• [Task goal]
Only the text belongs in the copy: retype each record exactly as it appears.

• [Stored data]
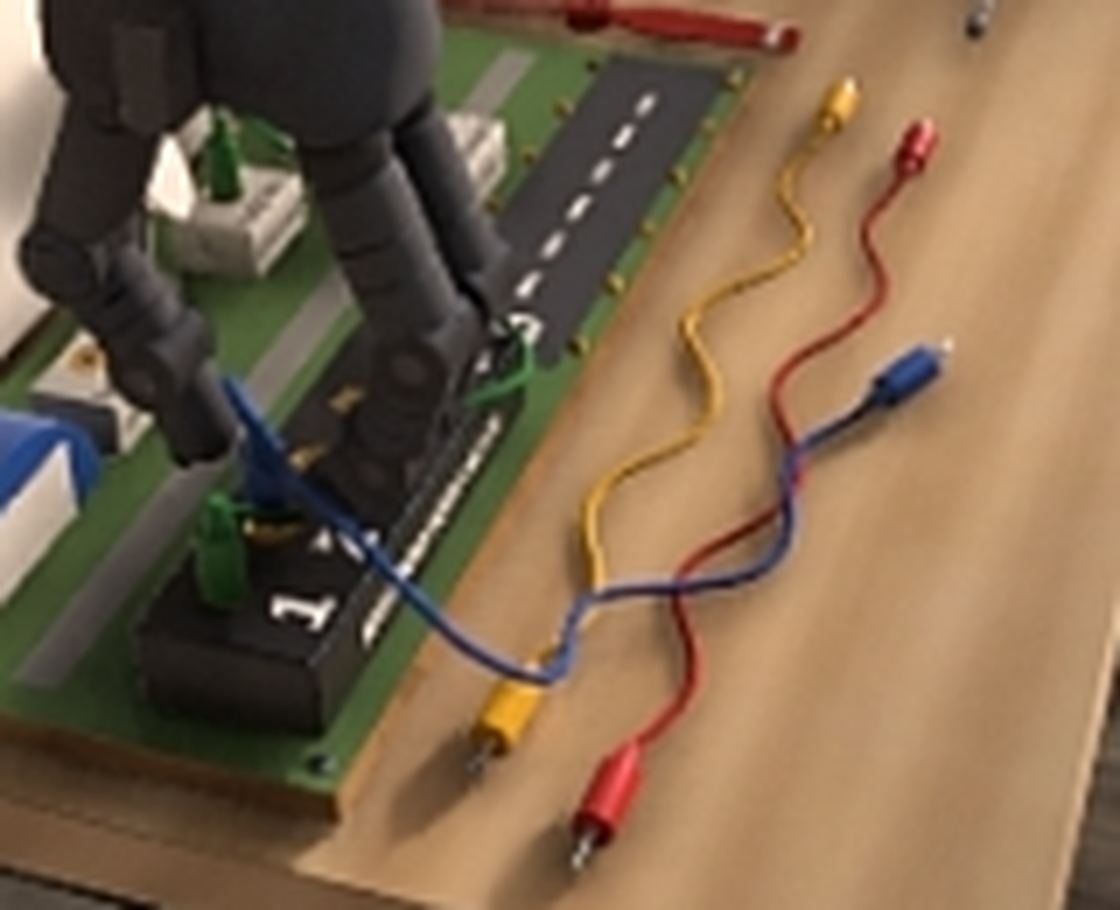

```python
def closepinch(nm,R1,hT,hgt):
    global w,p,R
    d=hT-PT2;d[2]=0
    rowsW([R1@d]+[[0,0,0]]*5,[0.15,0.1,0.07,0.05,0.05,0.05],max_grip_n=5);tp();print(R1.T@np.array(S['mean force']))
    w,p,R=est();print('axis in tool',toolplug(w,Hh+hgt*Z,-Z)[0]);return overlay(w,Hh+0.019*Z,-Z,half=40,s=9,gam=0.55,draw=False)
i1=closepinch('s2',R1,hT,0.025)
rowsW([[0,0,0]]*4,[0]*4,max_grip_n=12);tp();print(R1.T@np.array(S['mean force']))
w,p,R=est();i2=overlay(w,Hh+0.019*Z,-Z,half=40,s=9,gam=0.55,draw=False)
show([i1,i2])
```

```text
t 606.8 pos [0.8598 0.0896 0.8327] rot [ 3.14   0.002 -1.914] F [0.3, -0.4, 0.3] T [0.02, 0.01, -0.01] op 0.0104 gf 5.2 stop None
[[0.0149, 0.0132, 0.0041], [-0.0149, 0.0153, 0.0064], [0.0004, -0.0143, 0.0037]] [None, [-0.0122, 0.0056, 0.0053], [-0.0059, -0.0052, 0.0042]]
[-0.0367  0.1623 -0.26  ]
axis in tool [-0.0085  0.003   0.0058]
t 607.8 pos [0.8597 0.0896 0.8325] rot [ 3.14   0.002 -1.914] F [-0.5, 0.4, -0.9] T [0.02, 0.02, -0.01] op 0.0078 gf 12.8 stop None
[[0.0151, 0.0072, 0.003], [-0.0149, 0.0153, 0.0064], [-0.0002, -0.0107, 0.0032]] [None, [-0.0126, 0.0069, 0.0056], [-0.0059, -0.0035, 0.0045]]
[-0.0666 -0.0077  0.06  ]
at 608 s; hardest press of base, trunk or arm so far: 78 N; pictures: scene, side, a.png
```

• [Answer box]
```python
def closepinch(nm,R1,hT,hgt):
    global w,p,R
    d=hT-PT2;d[2]=0
    rowsW([R1@d]+[[0,0,0]]*5,[0.15,0.1,0.07,0.05,0.05,0.05],max_grip_n=5);tp();print(R1.T@np.array(S['mean force']))
    w,p,R=est();print('axis in tool',toolplug(w,Hh+hgt*Z,-Z)[0]);return overlay(w,Hh+0.019*Z,-Z,half=40,s=9,gam=0.55,draw=False)
i1=closepinch('s2',R1,hT,0.025)
rowsW([[0,0,0]]*4,[0]*4,max_grip_n=12);tp();print(R1.T@np.array(S['mean force']))
w,p,R=est();i2=overlay(w,Hh+0.019*Z,-Z,half=40,s=9,gam=0.55,draw=False)
show([i1,i2])
```

```text
t 606.8 pos [0.8598 0.0896 0.8327] rot [ 3.14   0.002 -1.914] F [0.3, -0.4, 0.3] T [0.02, 0.01, -0.01] op 0.0104 gf 5.2 stop None
[[0.0149, 0.0132, 0.0041], [-0.0149, 0.0153, 0.0064], [0.0004, -0.0143, 0.0037]] [None, [-0.0122, 0.0056, 0.0053], [-0.0059, -0.0052, 0.0042]]
[-0.0367  0.1623 -0.26  ]
axis in tool [-0.0085  0.003   0.0058]
t 607.8 pos [0.8597 0.0896 0.8325] rot [ 3.14   0.002 -1.914] F [-0.5, 0.4, -0.9] T [0.02, 0.02, -0.01] op 0.0078 gf 12.8 stop None
[[0.0151, 0.0072, 0.003], [-0.0149, 0.0153, 0.0064], [-0.0002, -0.0107, 0.0032]] [None, [-0.0126, 0.0069, 0.0056], [-0.0059, -0.0035, 0.0045]]
[-0.0666 -0.0077  0.06  ]
at 608 s; hardest press of base, trunk or arm so far: 78 N; pictures: scene, side, a.png
```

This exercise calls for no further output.